The second regulatory shoe has finally dropped for AbbVie, Pfizer and Eli Lilly amid the safety review of JAK inhibitors for inflammatory diseases. But confirmed labels for their existing indications have yet to answer all questions.
The FDA has finally updated the labels for AbbVie’s Rinvoq, Pfizer’s Xeljanz and Eli Lilly’s Olumiant with new safety warnings and restrictions. The move comes three months after the agency said it would tweak the JAK inhibitors’ labels to include new information about serious heart-related side effects and cancer risks.
Importantly, the safety red flags come with a requirement that the drugs only be used in patients who can’t tolerate or don’t respond well to old-school TNF inhibitors such as AbbVie’s Humira.

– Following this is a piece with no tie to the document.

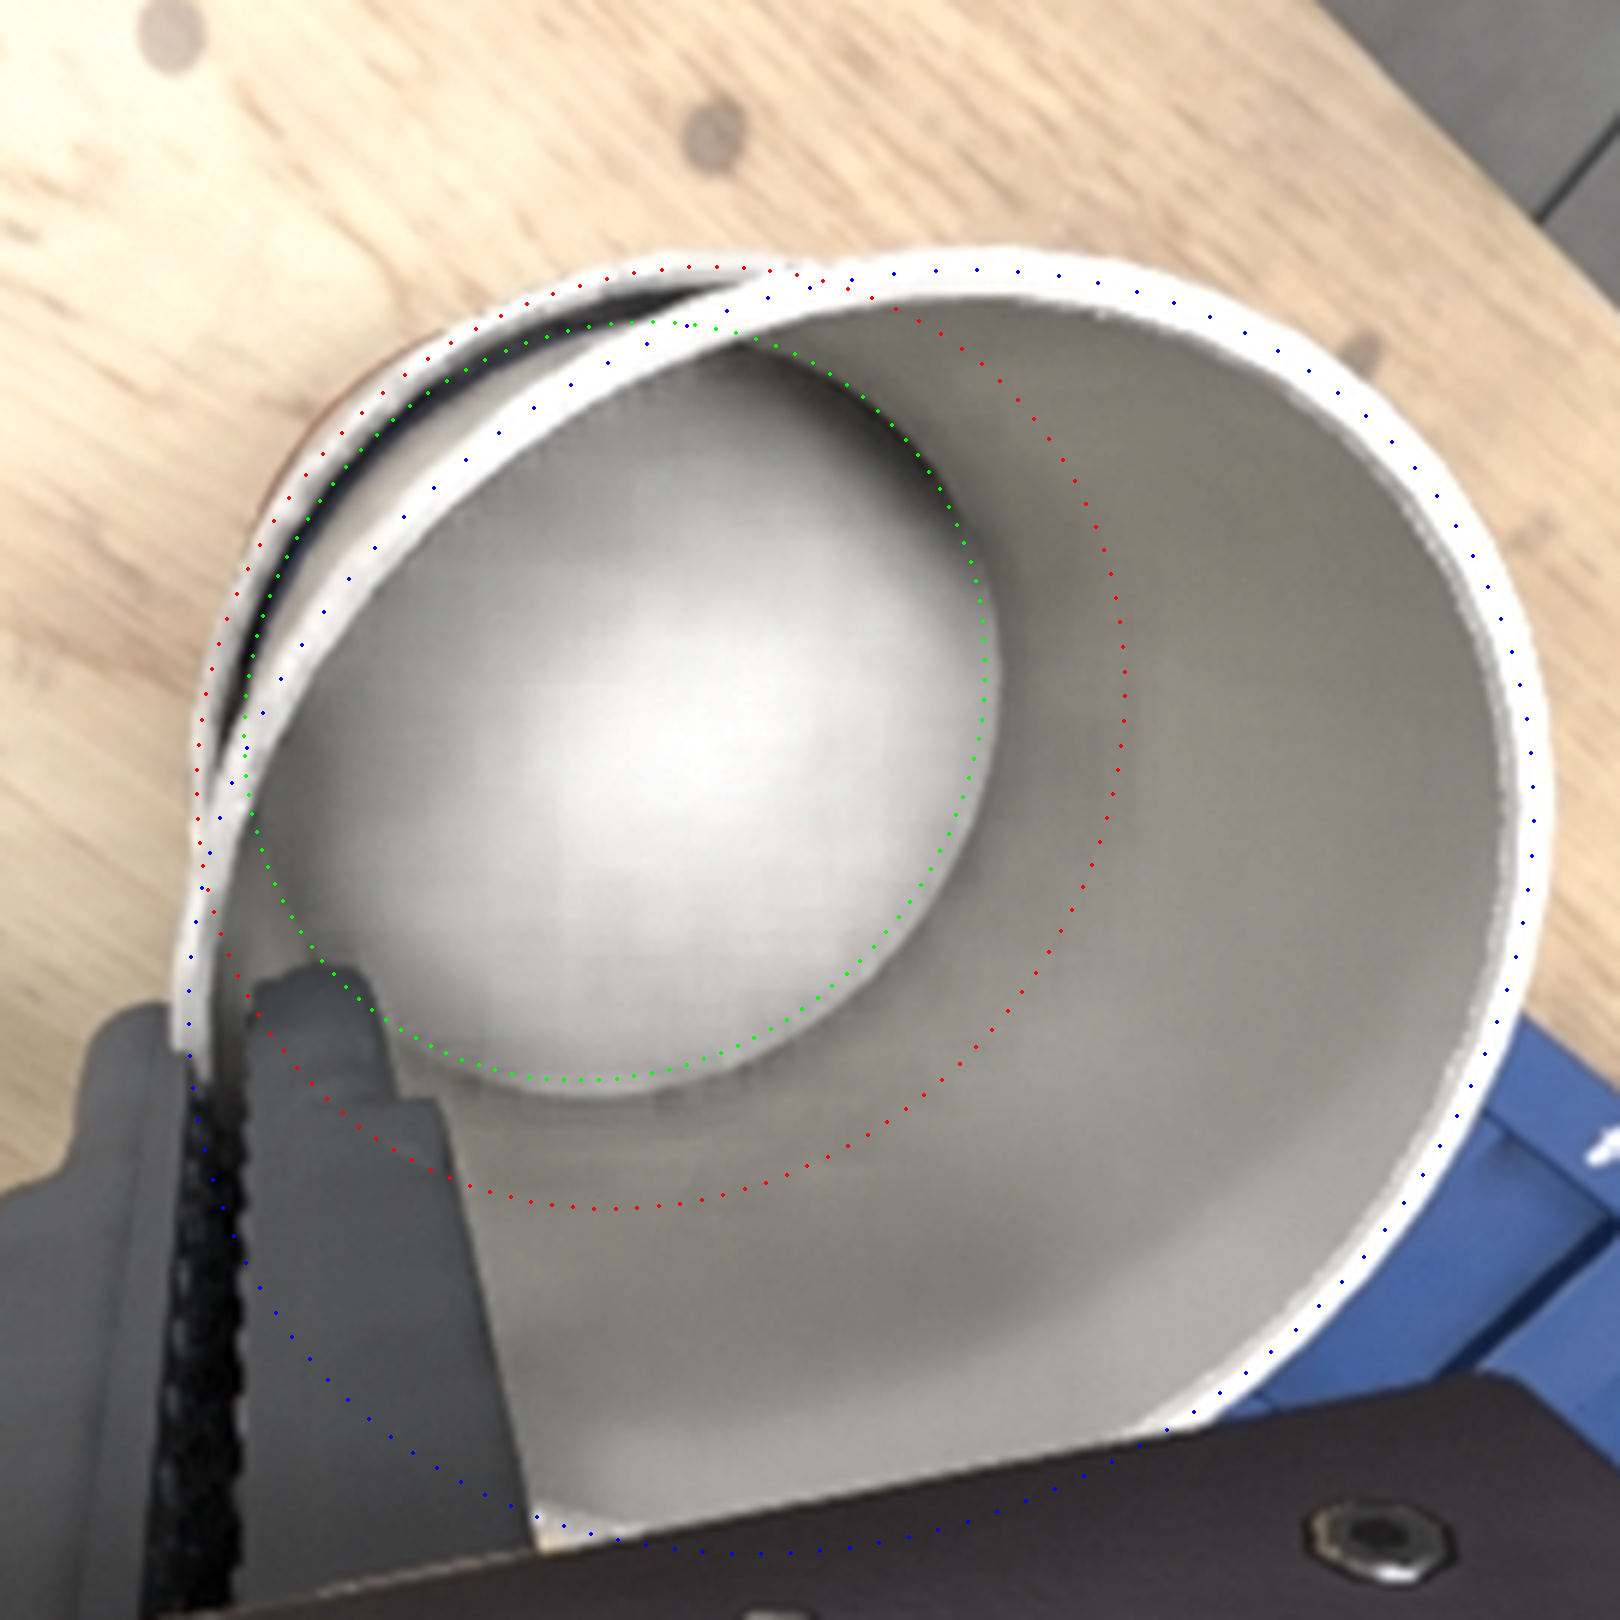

Thanks to the usage limitation, SVB Leerink analyst Geoffrey Porges has lowered his 2025 sales estimate for Rinvoq by about $900 million to $6.1 billion.
Together with fellow anti-inflammation drug Skyrizi, Rinvoq is a key part of AbbVie’s plan to grow revenues beyond Humira’s U.S. patent cliff in 2023. The Illinois pharma has pegged Rinvoq’s risk-adjusted sales potential in 2025 at more than $8 billion. During a conference call in October, AbbVie CEO Rick Gonzalez stopped short of confirming that projection, asking to wait until after the release of the final FDA label. The company hadn’t replied to a Fierce Pharma request for comment by publication time.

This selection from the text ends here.